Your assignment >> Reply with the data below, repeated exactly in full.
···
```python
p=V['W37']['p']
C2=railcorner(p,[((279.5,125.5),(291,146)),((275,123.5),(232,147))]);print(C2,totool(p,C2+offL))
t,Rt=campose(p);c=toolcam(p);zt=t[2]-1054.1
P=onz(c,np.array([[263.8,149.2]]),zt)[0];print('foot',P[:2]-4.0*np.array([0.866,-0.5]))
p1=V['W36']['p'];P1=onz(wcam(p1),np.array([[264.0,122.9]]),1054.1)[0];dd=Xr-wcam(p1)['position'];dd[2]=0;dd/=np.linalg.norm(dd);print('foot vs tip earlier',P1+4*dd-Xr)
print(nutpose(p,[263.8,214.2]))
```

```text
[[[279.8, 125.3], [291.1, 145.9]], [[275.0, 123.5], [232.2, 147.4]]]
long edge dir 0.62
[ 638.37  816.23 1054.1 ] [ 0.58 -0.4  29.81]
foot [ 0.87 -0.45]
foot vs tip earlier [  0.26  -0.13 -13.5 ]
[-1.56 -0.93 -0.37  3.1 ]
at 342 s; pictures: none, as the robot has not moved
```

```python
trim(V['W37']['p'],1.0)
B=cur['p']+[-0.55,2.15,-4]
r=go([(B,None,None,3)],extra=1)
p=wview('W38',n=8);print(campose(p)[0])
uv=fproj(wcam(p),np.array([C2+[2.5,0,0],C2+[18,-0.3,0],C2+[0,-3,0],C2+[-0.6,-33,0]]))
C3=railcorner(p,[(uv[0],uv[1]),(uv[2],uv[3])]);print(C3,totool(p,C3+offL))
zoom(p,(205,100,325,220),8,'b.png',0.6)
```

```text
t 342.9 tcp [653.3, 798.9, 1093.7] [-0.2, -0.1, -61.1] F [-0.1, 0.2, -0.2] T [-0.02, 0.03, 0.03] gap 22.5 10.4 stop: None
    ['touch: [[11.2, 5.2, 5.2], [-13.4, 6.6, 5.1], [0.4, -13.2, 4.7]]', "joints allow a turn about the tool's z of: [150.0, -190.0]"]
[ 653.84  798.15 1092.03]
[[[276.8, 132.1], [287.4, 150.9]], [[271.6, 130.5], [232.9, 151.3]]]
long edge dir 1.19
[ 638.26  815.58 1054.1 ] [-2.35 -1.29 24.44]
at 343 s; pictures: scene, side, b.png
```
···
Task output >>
```python
p=V['W37']['p']
C2=railcorner(p,[((279.5,125.5),(291,146)),((275,123.5),(232,147))]);print(C2,totool(p,C2+offL))
t,Rt=campose(p);c=toolcam(p);zt=t[2]-1054.1
P=onz(c,np.array([[263.8,149.2]]),zt)[0];print('foot',P[:2]-4.0*np.array([0.866,-0.5]))
p1=V['W36']['p'];P1=onz(wcam(p1),np.array([[264.0,122.9]]),1054.1)[0];dd=Xr-wcam(p1)['position'];dd[2]=0;dd/=np.linalg.norm(dd);print('foot vs tip earlier',P1+4*dd-Xr)
print(nutpose(p,[263.8,214.2]))
```

```text
[[[279.8, 125.3], [291.1, 145.9]], [[275.0, 123.5], [232.2, 147.4]]]
long edge dir 0.62
[ 638.37  816.23 1054.1 ] [ 0.58 -0.4  29.81]
foot [ 0.87 -0.45]
foot vs tip earlier [  0.26  -0.13 -13.5 ]
[-1.56 -0.93 -0.37  3.1 ]
at 342 s; pictures: none, as the robot has not moved
```

```python
trim(V['W37']['p'],1.0)
B=cur['p']+[-0.55,2.15,-4]
r=go([(B,None,None,3)],extra=1)
p=wview('W38',n=8);print(campose(p)[0])
uv=fproj(wcam(p),np.array([C2+[2.5,0,0],C2+[18,-0.3,0],C2+[0,-3,0],C2+[-0.6,-33,0]]))
C3=railcorner(p,[(uv[0],uv[1]),(uv[2],uv[3])]);print(C3,totool(p,C3+offL))
zoom(p,(205,100,325,220),8,'b.png',0.6)
```

```text
t 342.9 tcp [653.3, 798.9, 1093.7] [-0.2, -0.1, -61.1] F [-0.1, 0.2, -0.2] T [-0.02, 0.03, 0.03] gap 22.5 10.4 stop: None
    ['touch: [[11.2, 5.2, 5.2], [-13.4, 6.6, 5.1], [0.4, -13.2, 4.7]]', "joints allow a turn about the tool's z of: [150.0, -190.0]"]
[ 653.84  798.15 1092.03]
[[[276.8, 132.1], [287.4, 150.9]], [[271.6, 130.5], [232.9, 151.3]]]
long edge dir 1.19
[ 638.26  815.58 1054.1 ] [-2.35 -1.29 24.44]
at 343 s; pictures: scene, side, b.png
```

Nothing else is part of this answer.